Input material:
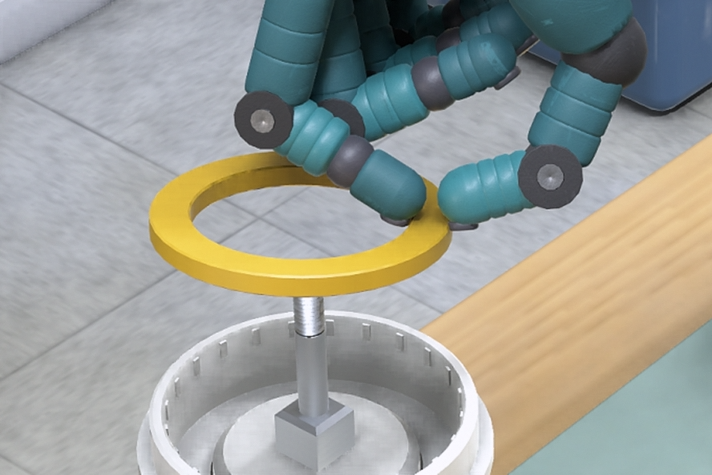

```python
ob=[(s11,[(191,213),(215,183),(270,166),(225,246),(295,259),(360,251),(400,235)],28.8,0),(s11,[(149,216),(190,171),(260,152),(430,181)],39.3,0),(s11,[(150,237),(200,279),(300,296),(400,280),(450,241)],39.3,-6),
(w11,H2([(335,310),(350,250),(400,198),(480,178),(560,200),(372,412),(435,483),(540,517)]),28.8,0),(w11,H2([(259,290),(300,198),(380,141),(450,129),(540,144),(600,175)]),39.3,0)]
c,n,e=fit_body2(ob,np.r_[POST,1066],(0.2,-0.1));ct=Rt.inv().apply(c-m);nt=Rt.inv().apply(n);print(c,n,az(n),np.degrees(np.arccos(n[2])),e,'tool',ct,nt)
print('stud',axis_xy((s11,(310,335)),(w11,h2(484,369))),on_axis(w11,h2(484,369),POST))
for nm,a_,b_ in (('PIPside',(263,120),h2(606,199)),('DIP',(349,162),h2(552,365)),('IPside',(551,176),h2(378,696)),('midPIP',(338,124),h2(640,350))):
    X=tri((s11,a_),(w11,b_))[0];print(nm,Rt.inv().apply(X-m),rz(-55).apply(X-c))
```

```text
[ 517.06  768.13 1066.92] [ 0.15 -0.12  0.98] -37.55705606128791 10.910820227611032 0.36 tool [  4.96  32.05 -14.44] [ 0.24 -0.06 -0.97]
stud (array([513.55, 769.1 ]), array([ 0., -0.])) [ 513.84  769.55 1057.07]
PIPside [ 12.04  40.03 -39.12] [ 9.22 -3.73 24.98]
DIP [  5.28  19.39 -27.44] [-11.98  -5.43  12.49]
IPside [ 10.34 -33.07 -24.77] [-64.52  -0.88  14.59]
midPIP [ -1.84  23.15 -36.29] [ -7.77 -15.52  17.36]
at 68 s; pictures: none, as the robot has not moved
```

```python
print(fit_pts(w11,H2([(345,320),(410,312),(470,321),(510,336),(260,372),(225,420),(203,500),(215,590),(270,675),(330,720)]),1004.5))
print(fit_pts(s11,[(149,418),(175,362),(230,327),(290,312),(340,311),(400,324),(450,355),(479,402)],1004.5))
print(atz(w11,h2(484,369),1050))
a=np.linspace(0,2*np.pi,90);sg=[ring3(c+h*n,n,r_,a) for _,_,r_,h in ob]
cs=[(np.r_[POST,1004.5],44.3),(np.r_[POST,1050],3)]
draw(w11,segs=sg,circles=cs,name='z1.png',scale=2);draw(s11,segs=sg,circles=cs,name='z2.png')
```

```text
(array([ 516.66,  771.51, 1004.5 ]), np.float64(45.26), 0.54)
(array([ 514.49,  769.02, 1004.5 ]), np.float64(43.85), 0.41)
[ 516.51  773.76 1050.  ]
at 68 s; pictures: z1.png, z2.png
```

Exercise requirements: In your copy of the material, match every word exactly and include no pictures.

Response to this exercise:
```python
ob=[(s11,[(191,213),(215,183),(270,166),(225,246),(295,259),(360,251),(400,235)],28.8,0),(s11,[(149,216),(190,171),(260,152),(430,181)],39.3,0),(s11,[(150,237),(200,279),(300,296),(400,280),(450,241)],39.3,-6),
(w11,H2([(335,310),(350,250),(400,198),(480,178),(560,200),(372,412),(435,483),(540,517)]),28.8,0),(w11,H2([(259,290),(300,198),(380,141),(450,129),(540,144),(600,175)]),39.3,0)]
c,n,e=fit_body2(ob,np.r_[POST,1066],(0.2,-0.1));ct=Rt.inv().apply(c-m);nt=Rt.inv().apply(n);print(c,n,az(n),np.degrees(np.arccos(n[2])),e,'tool',ct,nt)
print('stud',axis_xy((s11,(310,335)),(w11,h2(484,369))),on_axis(w11,h2(484,369),POST))
for nm,a_,b_ in (('PIPside',(263,120),h2(606,199)),('DIP',(349,162),h2(552,365)),('IPside',(551,176),h2(378,696)),('midPIP',(338,124),h2(640,350))):
    X=tri((s11,a_),(w11,b_))[0];print(nm,Rt.inv().apply(X-m),rz(-55).apply(X-c))
```

```text
[ 517.06  768.13 1066.92] [ 0.15 -0.12  0.98] -37.55705606128791 10.910820227611032 0.36 tool [  4.96  32.05 -14.44] [ 0.24 -0.06 -0.97]
stud (array([513.55, 769.1 ]), array([ 0., -0.])) [ 513.84  769.55 1057.07]
PIPside [ 12.04  40.03 -39.12] [ 9.22 -3.73 24.98]
DIP [  5.28  19.39 -27.44] [-11.98  -5.43  12.49]
IPside [ 10.34 -33.07 -24.77] [-64.52  -0.88  14.59]
midPIP [ -1.84  23.15 -36.29] [ -7.77 -15.52  17.36]
at 68 s; pictures: none, as the robot has not moved
```

```python
print(fit_pts(w11,H2([(345,320),(410,312),(470,321),(510,336),(260,372),(225,420),(203,500),(215,590),(270,675),(330,720)]),1004.5))
print(fit_pts(s11,[(149,418),(175,362),(230,327),(290,312),(340,311),(400,324),(450,355),(479,402)],1004.5))
print(atz(w11,h2(484,369),1050))
a=np.linspace(0,2*np.pi,90);sg=[ring3(c+h*n,n,r_,a) for _,_,r_,h in ob]
cs=[(np.r_[POST,1004.5],44.3),(np.r_[POST,1050],3)]
draw(w11,segs=sg,circles=cs,name='z1.png',scale=2);draw(s11,segs=sg,circles=cs,name='z2.png')
```

```text
(array([ 516.66,  771.51, 1004.5 ]), np.float64(45.26), 0.54)
(array([ 514.49,  769.02, 1004.5 ]), np.float64(43.85), 0.41)
[ 516.51  773.76 1050.  ]
at 68 s; pictures: z1.png, z2.png
```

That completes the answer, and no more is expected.